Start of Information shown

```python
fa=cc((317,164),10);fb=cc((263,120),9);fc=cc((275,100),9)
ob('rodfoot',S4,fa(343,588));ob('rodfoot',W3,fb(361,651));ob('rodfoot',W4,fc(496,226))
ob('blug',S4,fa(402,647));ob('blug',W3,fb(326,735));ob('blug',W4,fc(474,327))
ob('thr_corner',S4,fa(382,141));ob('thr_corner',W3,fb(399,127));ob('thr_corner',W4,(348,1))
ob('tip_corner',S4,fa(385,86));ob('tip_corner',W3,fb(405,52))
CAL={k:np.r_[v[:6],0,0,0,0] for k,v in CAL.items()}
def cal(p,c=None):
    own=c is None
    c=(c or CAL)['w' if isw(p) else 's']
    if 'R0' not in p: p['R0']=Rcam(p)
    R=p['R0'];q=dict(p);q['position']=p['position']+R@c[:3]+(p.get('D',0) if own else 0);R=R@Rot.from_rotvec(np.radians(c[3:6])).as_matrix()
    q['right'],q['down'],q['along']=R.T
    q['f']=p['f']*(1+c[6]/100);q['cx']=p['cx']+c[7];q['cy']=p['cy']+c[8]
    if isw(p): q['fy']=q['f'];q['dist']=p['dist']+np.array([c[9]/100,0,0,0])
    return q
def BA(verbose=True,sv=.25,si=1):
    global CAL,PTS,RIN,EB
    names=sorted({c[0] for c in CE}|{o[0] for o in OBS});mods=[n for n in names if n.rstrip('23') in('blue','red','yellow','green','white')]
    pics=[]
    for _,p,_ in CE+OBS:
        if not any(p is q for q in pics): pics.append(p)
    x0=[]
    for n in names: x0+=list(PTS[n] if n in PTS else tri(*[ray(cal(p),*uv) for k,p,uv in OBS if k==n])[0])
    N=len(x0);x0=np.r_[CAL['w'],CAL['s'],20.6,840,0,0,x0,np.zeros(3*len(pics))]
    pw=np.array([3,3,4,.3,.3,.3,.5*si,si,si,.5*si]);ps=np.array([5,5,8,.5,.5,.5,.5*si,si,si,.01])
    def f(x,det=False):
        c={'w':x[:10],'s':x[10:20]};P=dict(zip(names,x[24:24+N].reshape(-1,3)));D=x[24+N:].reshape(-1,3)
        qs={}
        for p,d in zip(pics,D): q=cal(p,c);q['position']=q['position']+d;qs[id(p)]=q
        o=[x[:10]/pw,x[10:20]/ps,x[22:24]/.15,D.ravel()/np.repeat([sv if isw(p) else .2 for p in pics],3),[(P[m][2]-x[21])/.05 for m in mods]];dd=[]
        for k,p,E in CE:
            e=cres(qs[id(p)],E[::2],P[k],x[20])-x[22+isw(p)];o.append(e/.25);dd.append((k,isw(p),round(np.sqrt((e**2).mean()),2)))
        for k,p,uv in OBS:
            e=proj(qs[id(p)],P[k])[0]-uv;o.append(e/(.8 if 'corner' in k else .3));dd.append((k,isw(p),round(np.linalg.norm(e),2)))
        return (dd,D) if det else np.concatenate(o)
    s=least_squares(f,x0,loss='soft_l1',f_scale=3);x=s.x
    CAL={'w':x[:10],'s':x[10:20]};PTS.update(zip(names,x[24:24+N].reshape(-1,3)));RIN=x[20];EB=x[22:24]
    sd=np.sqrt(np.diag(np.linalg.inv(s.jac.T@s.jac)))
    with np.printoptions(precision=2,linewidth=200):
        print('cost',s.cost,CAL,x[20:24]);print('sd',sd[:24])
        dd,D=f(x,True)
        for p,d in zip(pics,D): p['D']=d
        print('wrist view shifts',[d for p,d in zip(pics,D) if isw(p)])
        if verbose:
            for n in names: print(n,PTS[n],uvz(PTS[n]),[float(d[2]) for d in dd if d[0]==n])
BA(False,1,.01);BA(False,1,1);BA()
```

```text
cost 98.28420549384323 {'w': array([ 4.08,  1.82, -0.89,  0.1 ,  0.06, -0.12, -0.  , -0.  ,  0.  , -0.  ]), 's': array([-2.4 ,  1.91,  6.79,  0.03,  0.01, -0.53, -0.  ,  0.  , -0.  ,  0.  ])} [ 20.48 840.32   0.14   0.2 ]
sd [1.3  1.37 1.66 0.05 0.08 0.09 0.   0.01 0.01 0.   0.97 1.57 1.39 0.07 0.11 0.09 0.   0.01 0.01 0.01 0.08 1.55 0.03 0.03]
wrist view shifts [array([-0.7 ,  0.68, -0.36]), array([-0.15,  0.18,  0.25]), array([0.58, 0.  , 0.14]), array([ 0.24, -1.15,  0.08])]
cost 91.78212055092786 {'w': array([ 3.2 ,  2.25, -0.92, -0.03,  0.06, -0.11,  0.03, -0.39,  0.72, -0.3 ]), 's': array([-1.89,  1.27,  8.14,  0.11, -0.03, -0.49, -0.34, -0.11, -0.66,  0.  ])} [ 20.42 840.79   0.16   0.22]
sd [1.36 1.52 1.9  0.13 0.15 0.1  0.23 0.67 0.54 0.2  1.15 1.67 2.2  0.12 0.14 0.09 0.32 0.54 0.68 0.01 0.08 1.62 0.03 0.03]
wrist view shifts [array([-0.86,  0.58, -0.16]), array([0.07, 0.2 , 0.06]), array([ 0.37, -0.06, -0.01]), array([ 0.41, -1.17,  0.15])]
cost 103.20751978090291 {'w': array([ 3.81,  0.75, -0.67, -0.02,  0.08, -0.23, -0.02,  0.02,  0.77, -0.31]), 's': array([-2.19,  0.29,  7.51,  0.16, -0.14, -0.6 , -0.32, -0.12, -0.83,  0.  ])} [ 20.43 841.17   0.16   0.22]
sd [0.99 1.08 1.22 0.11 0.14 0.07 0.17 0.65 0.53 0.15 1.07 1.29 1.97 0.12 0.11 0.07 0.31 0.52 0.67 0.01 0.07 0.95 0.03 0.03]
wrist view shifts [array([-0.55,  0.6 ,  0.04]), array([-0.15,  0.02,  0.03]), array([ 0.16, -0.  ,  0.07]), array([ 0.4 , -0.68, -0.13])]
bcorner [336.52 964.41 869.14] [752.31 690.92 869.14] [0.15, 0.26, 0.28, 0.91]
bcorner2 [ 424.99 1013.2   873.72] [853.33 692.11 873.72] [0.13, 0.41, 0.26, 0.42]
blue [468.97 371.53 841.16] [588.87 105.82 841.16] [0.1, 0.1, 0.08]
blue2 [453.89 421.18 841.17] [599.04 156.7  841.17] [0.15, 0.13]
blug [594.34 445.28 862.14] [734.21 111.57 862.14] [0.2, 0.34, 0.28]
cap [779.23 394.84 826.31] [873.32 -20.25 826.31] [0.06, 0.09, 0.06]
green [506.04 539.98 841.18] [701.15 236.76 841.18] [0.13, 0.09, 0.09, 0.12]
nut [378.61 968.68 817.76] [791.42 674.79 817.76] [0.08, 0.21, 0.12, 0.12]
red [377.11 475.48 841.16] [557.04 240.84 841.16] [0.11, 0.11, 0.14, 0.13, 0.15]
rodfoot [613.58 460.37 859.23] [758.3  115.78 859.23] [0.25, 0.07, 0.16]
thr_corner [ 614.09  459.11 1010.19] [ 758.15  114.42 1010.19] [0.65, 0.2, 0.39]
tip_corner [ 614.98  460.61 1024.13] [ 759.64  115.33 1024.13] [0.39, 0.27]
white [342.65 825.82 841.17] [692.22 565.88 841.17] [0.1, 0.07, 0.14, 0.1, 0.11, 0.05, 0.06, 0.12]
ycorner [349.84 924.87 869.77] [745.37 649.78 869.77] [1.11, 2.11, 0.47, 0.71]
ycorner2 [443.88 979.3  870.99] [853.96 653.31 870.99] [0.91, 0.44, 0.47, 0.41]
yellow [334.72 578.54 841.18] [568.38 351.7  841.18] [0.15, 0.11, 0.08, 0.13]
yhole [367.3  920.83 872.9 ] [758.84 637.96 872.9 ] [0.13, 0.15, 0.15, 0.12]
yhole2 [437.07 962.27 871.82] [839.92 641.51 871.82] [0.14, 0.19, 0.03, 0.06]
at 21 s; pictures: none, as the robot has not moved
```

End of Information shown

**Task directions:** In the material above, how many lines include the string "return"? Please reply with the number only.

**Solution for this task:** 2